There was no baby. No baby.

But there was sobbing and crying and dread in my heart every single night.

I looked everywhere. Places that didn’t make any sort of sense. In cabinets and drawers. Behind and underneath furniture. I checked through all of the boxes in my attic and basement. Sometimes, the sound seemed to be louder in one area. On those nights I thought for sure I would finally find my answer.

I didn’t.

Some nights I just stayed in bed and cried to myself. I’d squeeze the pillow over my ears but the sound still bounced around in my skull.

I started napping in the afternoon and I stopped going out. I theorized that someone might be coming in and planting something that was causing the sounds. One of my neighbors playing a mean little trick on an old lady. Probably the little boy that always cut my grass.

I peeked out my window and watched him walking down the sidewalk. He waved at me. I scowled.

I’ll be honest, I lost track of how much time had passed and how long we had been in this horrible pattern before my son came to visit. I had completely forgotten to call him!

I was sleeping on the couch when he came in. Apparently, he had been knocking for a while but I was just so tired I completely slept through it. I sat on the couch and looked around the living room. He was staring at it with something that looked a bit like horror and I realized how bad it must look. The rooms were all completely torn apart and the furniture had mostly been moved to the middle of the rooms. Picture frames thrown on the floor, shards of glass and dried blood next to them. Had I done that last night? Or had it been longer? I didn’t remember feeling any pain as I had stormed around the house but a glance at my feet confirmed I had definitely stepped in the glass.

“Mom, are you ok?”

“It’s just that I can’t find the baby! He’s here somewhere and I can’t find him! He cries so hard at night and I can’t help!”

I needed him to understand but the look on his face told me he didn’t.

“I think we should go see the doctor.”

“You don’t understand! It’s real! There is a baby here crying every single night.”

“Mom –”

“Stay tonight. Stay a few nights. If I hear it and you don’t, then we’ll both know that it’s something I need to get help with. But if you do hear it you have to help me! Or at least know it’s not something I’m making up sweetie.”

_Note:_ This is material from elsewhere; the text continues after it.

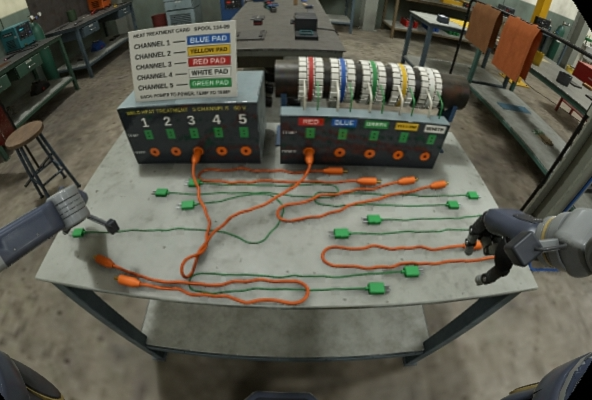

My son agreed. Jason had always been my helper. While my others had moved to other parts of the country and didn’t always remember to call me, Jason usually called once a week or so and we had a monthly dinner together. He was here when I needed my gutters cleaned or and always helped to put my decorations up.

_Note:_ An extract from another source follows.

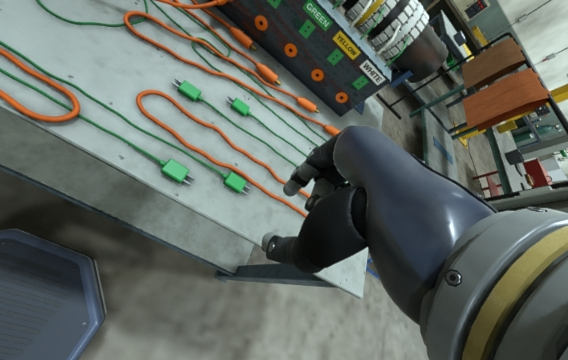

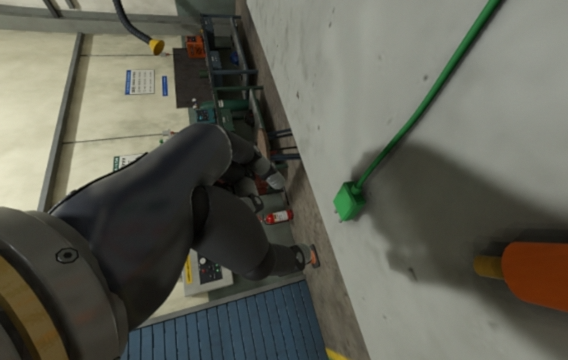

Normally, he would have helped me move the furniture too. Reminded me that it was too heavy for me to try to move on my own and that I would hurt myself. For something big like that, he might even bring his friends with him and then I would have a full house again. Their childhood hadn’t been all sunshine and roses, especially after their father had disappeared on us, but I missed it so much. I missed having the house full of noise and I missed cooking for a huge group of hungry people and sharing a meal and hearing about everyone’s lives.

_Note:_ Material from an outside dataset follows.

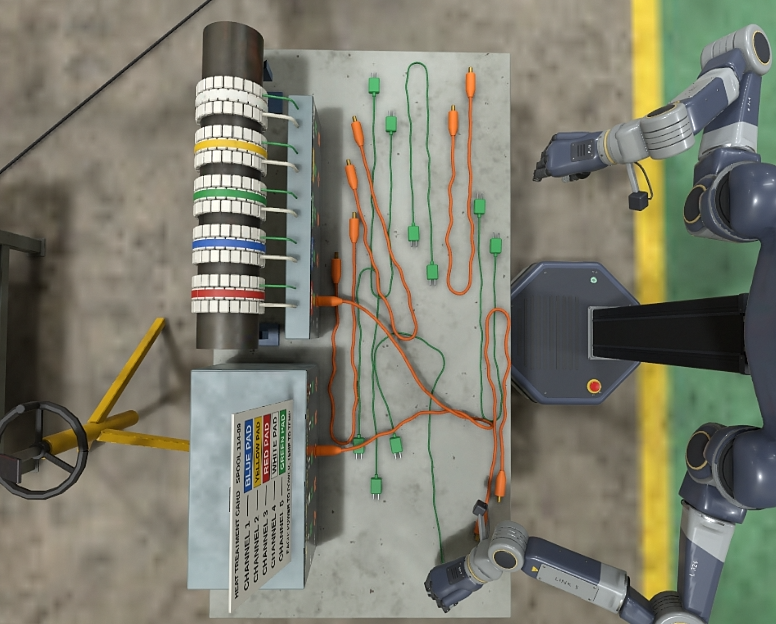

Cathy called fairly regularly too, even though I knew she was busy with her own family now. She would sometimes video call me while she ate lunch and we would eat together then.

That night was silent. It was the first night in so long that I had not been awoken by the sounds of crying that I woke myself up around 4 am, the quiet felt wrong. I almost got up to look anyway but like any exhausted mother, I went back to sleep. Hadn’t I always been told to sleep when the baby sleeps?

The next night was the same. While it was nice to have Jason there in his old bedroom, I knew he was doubting me even more than he had initially.

“Did you hear anything last night mom?

“No, it was perfectly quiet.”

In the evenings, he had started to help me put the house back together and I would cook him one of his favorite dinners.

I wondered, briefly, if I had been hearing the crying because I was lonely. Maybe I should get a dog to help fill the emptiness in the house.

On the fourth night, we met in the hallway with the sound of crying surrounding us.

“You don’t have to tell me, I should have trusted you.”

His face was pale as a ghost. Goosebumps coaxed his arms.

He searched the same way I had. He turned off the WiFi, searched outside, moved furniture.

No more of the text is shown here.